Studio album by Böhse Onkelz
- Released: 31 August 1992
- Recorded: 1992
- Genre: Hard rock
- Length: 59:23
- Label: Bellaphon Records
- Producer: Böhse Onkelz

Böhse Onkelz chronology
| Wir ham' noch lange nicht genug (1991) | Heilige Lieder (1992) | Weiß (1993) |

= Heilige Lieder =

Single cover

Heilige Lieder is the ninth studio album by German rock band Böhse Onkelz, released 1992 through Bellaphon Records.

==Critical reception==

In 2005, the album was ranked number 360 in Rock Hard magazine's book The 500 Greatest Rock & Metal Albums of All Time.

Professional ratings
Review scores
| Source | Rating |
| Rock Hard | 8.5/10 |

==Track listing==

| No. | Title | Length |
|---|---|---|
| 1. | "Intro Oratorium" | 1:31 |
| 2. | "Heilige Lieder" | 4:44 |
| 3. | "Buch der Erinnerung" | 4:37 |
| 4. | "Nenn' mich wie du willst" | 4:22 |
| 5. | "Ich bin in dir" | 3:51 |
| 6. | "Scheißegal" | 2:36 |
| 7. | "Diese Lieder" | 5:11 |
| 8. | "Gestern war heute noch morgen" | 3:49 |
| 9. | "Schließe deine Augen (und sag mir was du siehst)" | 5:28 |
| 10. | "Gehasst, verdammt, vergöttert" | 3:06 |
| 11. | "Ein langer Weg" | 4:20 |
| 12. | "Noreia" | 3:24 |
| 13. | "Der Schrei nach Freiheit" | 3:45 |
| 14. | "Angst ist nur ein Gefühl" | 4:38 |
| 15. | "Wir schreiben Geschichte" | 4:01 |

==Track notes==
==="Scheißegal"===
The song deals with what is actually legal and what is illegal to do in today's society with regard to other people's reactions toward your actions. Scheißegal, meaning something like I don't give a shit, sung by the band deals with the fact that today you are bound to certain behaviours in our society and that you have to act in such way you can be accepted as a member of it.
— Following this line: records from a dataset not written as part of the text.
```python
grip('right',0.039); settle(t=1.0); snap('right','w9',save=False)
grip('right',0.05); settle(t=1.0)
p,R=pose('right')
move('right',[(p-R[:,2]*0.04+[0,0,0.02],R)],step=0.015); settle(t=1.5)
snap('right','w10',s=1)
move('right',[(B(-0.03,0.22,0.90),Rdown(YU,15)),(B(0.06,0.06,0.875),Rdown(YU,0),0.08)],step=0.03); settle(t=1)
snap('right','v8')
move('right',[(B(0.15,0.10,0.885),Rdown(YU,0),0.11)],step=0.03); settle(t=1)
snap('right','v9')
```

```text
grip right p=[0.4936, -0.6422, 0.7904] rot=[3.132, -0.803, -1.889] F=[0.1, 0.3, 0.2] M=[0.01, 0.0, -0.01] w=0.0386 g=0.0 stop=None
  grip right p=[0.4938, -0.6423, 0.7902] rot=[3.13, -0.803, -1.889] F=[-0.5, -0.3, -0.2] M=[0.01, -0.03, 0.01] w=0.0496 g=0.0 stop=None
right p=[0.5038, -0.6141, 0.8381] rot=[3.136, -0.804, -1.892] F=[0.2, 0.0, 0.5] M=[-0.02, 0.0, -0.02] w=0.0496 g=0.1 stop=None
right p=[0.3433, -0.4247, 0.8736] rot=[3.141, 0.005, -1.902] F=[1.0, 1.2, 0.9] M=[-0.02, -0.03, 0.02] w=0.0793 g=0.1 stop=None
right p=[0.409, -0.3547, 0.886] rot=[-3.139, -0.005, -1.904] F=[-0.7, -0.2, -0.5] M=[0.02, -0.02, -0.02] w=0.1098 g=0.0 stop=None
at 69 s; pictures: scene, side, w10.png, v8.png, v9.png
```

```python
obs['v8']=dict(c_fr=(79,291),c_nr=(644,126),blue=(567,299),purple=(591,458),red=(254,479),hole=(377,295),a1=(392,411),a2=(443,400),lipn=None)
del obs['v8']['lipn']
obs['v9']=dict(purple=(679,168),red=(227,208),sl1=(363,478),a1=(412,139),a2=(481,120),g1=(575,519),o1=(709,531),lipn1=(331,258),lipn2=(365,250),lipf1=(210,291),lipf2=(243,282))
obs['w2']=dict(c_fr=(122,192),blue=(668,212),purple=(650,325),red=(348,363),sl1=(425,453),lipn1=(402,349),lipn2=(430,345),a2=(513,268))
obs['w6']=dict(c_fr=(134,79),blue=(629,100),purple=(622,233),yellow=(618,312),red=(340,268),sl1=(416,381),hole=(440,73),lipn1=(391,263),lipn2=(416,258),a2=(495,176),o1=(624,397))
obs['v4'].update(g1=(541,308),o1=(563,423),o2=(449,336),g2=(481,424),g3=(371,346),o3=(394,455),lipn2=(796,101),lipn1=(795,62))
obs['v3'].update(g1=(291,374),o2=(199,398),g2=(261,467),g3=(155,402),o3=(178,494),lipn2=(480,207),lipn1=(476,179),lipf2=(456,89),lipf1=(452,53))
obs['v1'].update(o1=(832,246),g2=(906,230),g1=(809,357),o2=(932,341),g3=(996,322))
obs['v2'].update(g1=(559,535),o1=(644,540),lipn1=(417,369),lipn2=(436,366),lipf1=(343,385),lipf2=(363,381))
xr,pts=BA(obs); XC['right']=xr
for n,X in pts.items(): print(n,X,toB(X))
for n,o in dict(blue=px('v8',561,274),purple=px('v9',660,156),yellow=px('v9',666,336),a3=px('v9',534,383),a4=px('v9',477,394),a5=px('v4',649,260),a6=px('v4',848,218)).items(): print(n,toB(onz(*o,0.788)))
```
The band tries to tell the audience that they do not care about what people think about their actions and that this behaviour is not right.

==Charts==

| Chart (1992) | Peak position |
|---|---|
| Austrian Albums (Ö3 Austria) | 7 |
| German Albums (Offizielle Top 100) | 5 |

==Certifications==

| Region | Certification | Certified units/sales |
| Germany (BVMI) | Gold | 250,000^{^} |
^{^} Shipments figures based on certification alone.